Should the instrument recommend the promotion of voluntary and independent cooperatives as one of the objectives of national economic and social development?

 

Total number of replies: 93.

Affirmative: Algeria, Argentina, Austria, Azerbaijan, Bahamas, Barbados, Belarus, Belgium, Benin, Bolivia, Brazil, Bulgaria, Burkina Faso, Cambodia, Cameroon, Canada, Chad, Chile, China, Colombia, Costa Rica, Croatia, Cuba, Cyprus, Czech Republic, Ecuador, Egypt, Estonia, Ethiopia, Finland, France, Gambia, Germany, Ghana, Guyana, Hungary, India, Indonesia, Iraq, Israel, Italy, Jamaica, Jordan, Kenya, Republic of Korea, Kuwait, Lithuania, Malaysia, Mali, Malta, Mauritius, Mexico, Republic of Moldova, Morocco, Namibia, Nepal, Nicaragua, Norway, Oman, Panama, Peru, Poland, Portugal, Romania, Russian Federation, Saint Kitts and Nevis, Saint Lucia, Senegal, Slovakia, Slovenia, Spain, Sri Lanka, Swaziland, Syrian Arab Republic, Tajikistan, United Republic of Tanzania, Thailand, Togo, Trinidad and Tobago, Tunisia, Turkey, Ukraine, United Arab Emirates, United Kingdom, Uruguay, Venezuela, Zimbabwe.

Negative: El Salvador, Switzerland.

Other: Japan, Lebanon, Philippines, United States.

Qu. 13(2)

Should such cooperatives and other enterprises or social organizations be treated on equal terms?

Total number of replies: 93.

Affirmative: Algeria, Argentina, Austria, Azerbaijan, Barbados, Belarus, Belgium, Bolivia, Brazil, Cambodia, Canada, Chile, China, Colombia, Croatia, Cuba, Cyprus, Czech Republic, Ecuador, Estonia, Ethiopia, Finland, Gambia, Germany, Ghana, Guyana, India, Indonesia, Iraq, Israel, Italy, Jordan, Kenya, Republic of Korea, Kuwait, Lithuania, Mexico, Republic of Moldova, Morocco, Namibia, Nepal, Norway, Oman, Panama, Peru, Philippines, Poland, Qatar, Romania, Russian Federation, Saint Lucia, Senegal, Slovakia, Slovenia, Spain, Sri Lanka, Swaziland, Switzerland, Syrian Arab Republic, Tajikistan, United Republic of Tanzania, Togo, Tunisia, Turkey, Ukraine, United Arab Emirates, United Kingdom, United States, Uruguay, Venezuela, Zimbabwe.

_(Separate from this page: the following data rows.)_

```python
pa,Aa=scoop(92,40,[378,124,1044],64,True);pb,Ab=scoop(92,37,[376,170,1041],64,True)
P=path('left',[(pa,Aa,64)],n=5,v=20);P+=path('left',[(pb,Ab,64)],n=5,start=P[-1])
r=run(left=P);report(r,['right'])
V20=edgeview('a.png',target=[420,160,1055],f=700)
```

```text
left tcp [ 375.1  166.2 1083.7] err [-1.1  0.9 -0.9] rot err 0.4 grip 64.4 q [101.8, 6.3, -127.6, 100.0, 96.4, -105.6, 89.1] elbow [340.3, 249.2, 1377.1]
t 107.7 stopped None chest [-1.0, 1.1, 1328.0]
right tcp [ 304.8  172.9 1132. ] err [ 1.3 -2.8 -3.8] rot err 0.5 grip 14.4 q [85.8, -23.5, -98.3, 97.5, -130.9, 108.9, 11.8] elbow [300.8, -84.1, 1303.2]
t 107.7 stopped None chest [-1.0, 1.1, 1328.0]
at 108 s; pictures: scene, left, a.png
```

Negative: Bahamas, Benin, Bulgaria, Burkina Faso, Cameroon, Chad, Costa Rica, Egypt, El Salvador, Hungary, Jamaica, Japan, Malaysia, Mali, Mauritius, Nicaragua, Thailand, Trinidad and Tobago.

Other: France, Lebanon, Malta, Portugal.

The vast majority of replies indicated strong support for including a provision recommending the promotion of voluntary and independent cooperatives as one of the objectives of national economic and social development. Many replies emphasized the contribution that cooperatives are already making to further social and economic development in their respective countries, and a large number of replies stressed the need to preserve the voluntary and independent nature of cooperatives. The Office has therefore decided to add a reference to the universal cooperative principles (set forth in Point 7) to the provision contained in the question. Most replies were in favour of including in the instrument a provision recommending that cooperatives and other enterprises or social organizations be treated on equal terms. However, a significant minority of replies expressed a different view, arguing that the special nature of cooperatives justifies special treatment or positive discrimination. Many employers’, workers’ and other organizations shared this view. The Office has given further thought to this issue, and proposes a slightly revised text for consideration by the Conference, which has been included in Point 13 of the Proposed Conclusions.
 

Qu. 14(1)

Should member States’ policies include, as recommended by current international standards, measures which:

(a)  create an appropriate legal and institutional framework for cooperatives?
(b)  facilitate access to credit for cooperatives?
(c)  promote education in the principles and practices of cooperative membership?
(d)  develop the technical and managerial abilities of both members and managers?
(e)  contribute to the spread of information on cooperatives?
(f)  improve the level of productivity and quality of the goods and services produced by cooperatives?
(g)  facilitate access of cooperatives to markets?
(h)  improve national statistics on cooperatives with a view to the formulation and implementation of       development policies?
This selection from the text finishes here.